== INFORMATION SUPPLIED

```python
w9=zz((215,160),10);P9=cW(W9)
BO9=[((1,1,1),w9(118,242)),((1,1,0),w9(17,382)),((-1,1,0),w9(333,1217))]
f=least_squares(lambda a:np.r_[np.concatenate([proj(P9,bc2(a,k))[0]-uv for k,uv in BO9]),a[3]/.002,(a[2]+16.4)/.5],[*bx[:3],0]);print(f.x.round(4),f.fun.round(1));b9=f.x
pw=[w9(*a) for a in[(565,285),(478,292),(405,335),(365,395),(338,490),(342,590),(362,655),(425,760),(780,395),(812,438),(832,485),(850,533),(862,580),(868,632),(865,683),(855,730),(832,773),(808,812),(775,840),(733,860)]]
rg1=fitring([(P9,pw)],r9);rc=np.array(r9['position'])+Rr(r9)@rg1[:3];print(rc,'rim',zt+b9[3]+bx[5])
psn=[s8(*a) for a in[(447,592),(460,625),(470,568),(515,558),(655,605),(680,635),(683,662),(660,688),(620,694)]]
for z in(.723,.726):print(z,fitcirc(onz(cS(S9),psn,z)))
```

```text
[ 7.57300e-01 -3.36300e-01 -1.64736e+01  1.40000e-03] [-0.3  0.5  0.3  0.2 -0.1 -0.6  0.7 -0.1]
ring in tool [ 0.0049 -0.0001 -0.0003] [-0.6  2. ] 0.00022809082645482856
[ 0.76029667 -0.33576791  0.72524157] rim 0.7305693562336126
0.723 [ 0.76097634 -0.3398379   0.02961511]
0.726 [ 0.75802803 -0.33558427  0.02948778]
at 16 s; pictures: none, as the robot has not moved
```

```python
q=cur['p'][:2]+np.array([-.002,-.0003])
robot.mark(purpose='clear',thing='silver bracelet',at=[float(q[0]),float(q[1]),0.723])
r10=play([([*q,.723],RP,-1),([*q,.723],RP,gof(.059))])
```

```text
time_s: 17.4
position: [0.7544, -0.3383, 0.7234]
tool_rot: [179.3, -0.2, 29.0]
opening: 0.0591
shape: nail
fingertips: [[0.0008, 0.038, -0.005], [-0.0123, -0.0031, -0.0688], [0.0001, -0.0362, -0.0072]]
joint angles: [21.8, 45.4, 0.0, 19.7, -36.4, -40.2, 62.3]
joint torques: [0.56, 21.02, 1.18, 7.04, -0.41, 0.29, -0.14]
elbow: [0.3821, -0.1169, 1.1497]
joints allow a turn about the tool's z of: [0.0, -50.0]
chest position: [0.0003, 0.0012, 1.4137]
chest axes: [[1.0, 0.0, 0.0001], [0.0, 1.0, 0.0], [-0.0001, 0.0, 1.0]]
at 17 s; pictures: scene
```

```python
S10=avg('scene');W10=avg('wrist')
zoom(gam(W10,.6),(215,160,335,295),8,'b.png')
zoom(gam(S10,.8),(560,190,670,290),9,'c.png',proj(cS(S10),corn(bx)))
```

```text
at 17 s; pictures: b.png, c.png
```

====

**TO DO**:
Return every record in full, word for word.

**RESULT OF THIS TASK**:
```python
w9=zz((215,160),10);P9=cW(W9)
BO9=[((1,1,1),w9(118,242)),((1,1,0),w9(17,382)),((-1,1,0),w9(333,1217))]
f=least_squares(lambda a:np.r_[np.concatenate([proj(P9,bc2(a,k))[0]-uv for k,uv in BO9]),a[3]/.002,(a[2]+16.4)/.5],[*bx[:3],0]);print(f.x.round(4),f.fun.round(1));b9=f.x
pw=[w9(*a) for a in[(565,285),(478,292),(405,335),(365,395),(338,490),(342,590),(362,655),(425,760),(780,395),(812,438),(832,485),(850,533),(862,580),(868,632),(865,683),(855,730),(832,773),(808,812),(775,840),(733,860)]]
rg1=fitring([(P9,pw)],r9);rc=np.array(r9['position'])+Rr(r9)@rg1[:3];print(rc,'rim',zt+b9[3]+bx[5])
psn=[s8(*a) for a in[(447,592),(460,625),(470,568),(515,558),(655,605),(680,635),(683,662),(660,688),(620,694)]]
for z in(.723,.726):print(z,fitcirc(onz(cS(S9),psn,z)))
```

```text
[ 7.57300e-01 -3.36300e-01 -1.64736e+01  1.40000e-03] [-0.3  0.5  0.3  0.2 -0.1 -0.6  0.7 -0.1]
ring in tool [ 0.0049 -0.0001 -0.0003] [-0.6  2. ] 0.00022809082645482856
[ 0.76029667 -0.33576791  0.72524157] rim 0.7305693562336126
0.723 [ 0.76097634 -0.3398379   0.02961511]
0.726 [ 0.75802803 -0.33558427  0.02948778]
at 16 s; pictures: none, as the robot has not moved
```

```python
q=cur['p'][:2]+np.array([-.002,-.0003])
robot.mark(purpose='clear',thing='silver bracelet',at=[float(q[0]),float(q[1]),0.723])
r10=play([([*q,.723],RP,-1),([*q,.723],RP,gof(.059))])
```

```text
time_s: 17.4
position: [0.7544, -0.3383, 0.7234]
tool_rot: [179.3, -0.2, 29.0]
opening: 0.0591
shape: nail
fingertips: [[0.0008, 0.038, -0.005], [-0.0123, -0.0031, -0.0688], [0.0001, -0.0362, -0.0072]]
joint angles: [21.8, 45.4, 0.0, 19.7, -36.4, -40.2, 62.3]
joint torques: [0.56, 21.02, 1.18, 7.04, -0.41, 0.29, -0.14]
elbow: [0.3821, -0.1169, 1.1497]
joints allow a turn about the tool's z of: [0.0, -50.0]
chest position: [0.0003, 0.0012, 1.4137]
chest axes: [[1.0, 0.0, 0.0001], [0.0, 1.0, 0.0], [-0.0001, 0.0, 1.0]]
at 17 s; pictures: scene
```

```python
S10=avg('scene');W10=avg('wrist')
zoom(gam(W10,.6),(215,160,335,295),8,'b.png')
zoom(gam(S10,.8),(560,190,670,290),9,'c.png',proj(cS(S10),corn(bx)))
```

```text
at 17 s; pictures: b.png, c.png
```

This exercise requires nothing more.